- Koło widokowe w Zakopanem powstało bez wymaganych zezwoleń budowlanych.
- Małopolski Inspektorat Nadzoru Budowlanego wstrzymał prace budowlane.
- Inwestor może ponieść koszty rozbiórki koła widokowego.
- Legalizacja inwestycji może być niemożliwa z powodu sprzeczności z planem zagospodarowania.
- Mieszkańcy i turyści oczekują rozwiązania sytuacji koła widokowego.

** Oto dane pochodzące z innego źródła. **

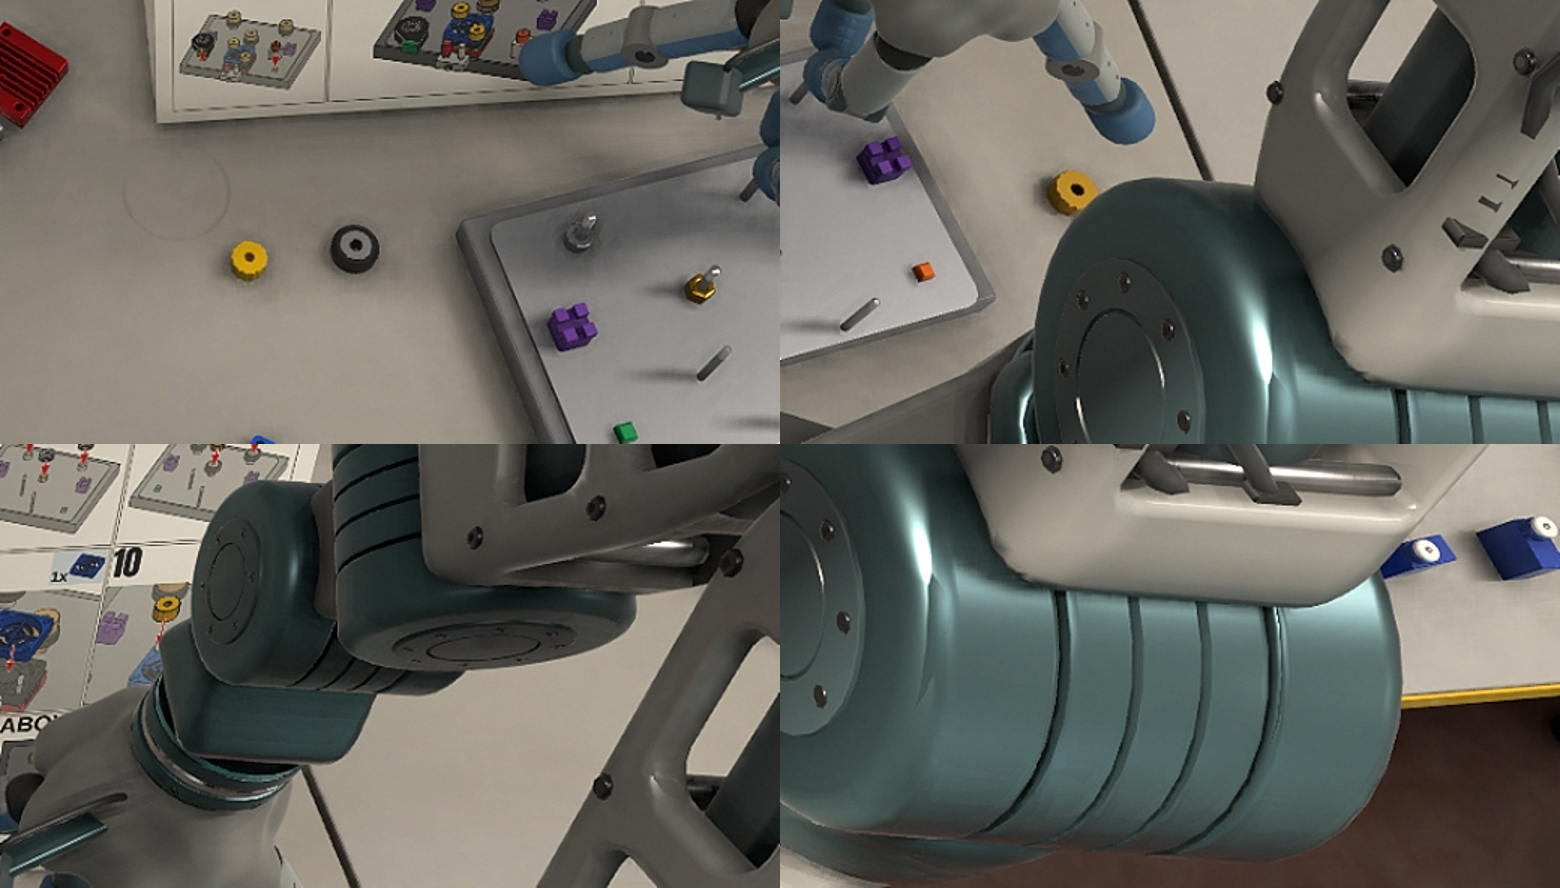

W Zakopanem, w pobliżu Wielkiej Krokwi, powstało 45-metrowe koło widokowe, które od początku budziło kontrowersje z powodu braku wymaganych zezwoleń budowlanych. Inwestycja, zrealizowana w kwietniu 2024 roku, może zostać usunięta, a koszty rozbiórki poniesie inwestor. Decyzja w tej sprawie została podjęta przez Małopolski Wojewódzki Inspektorat Nadzoru Budowlanego, który wstrzymał prace budowlane w listopadzie 2024 roku.
Brak zezwoleń budowlanych
Koło widokowe, które powstało w Zakopanem, zostało zbudowane bez zgody nadzoru budowlanego, co jest niezgodne z przepisami prawa budowlanego. Jak podkreślił Jan Kęsek, szef zakopiańskiego nadzoru budowlanego, „jest to urządzenie rozrywkowe, które jest wymienione w przepisach prawa budowlanego jako obiekt wymagający zgody na budowę albo zgłoszenia budowy”. Mimo że inwestor podpisał umowę z właścicielem działki, nie złożył stosownego zgłoszenia do wydziału architektury Starostwa Powiatowego w Zakopanem.
Decyzja o wstrzymaniu prac
W listopadzie 2024 roku Małopolski Wojewódzki Inspektorat Nadzoru Budowlanego podjął decyzję o wstrzymaniu prac budowlanych związanych z kołem widokowym. W wyniku tej decyzji zasłonięto widok na Giewont, co wzbudziło dodatkowe kontrowersje wśród mieszkańców i turystów. Inwestor złożył skargę na tę decyzję do Wojewódzkiego Sądu Administracyjnego w Krakowie, jednak skarga została oddalona, a sprawa przeszła w ręce Powiatowego Inspektoratu Nadzoru Budowlanego w Zakopanem.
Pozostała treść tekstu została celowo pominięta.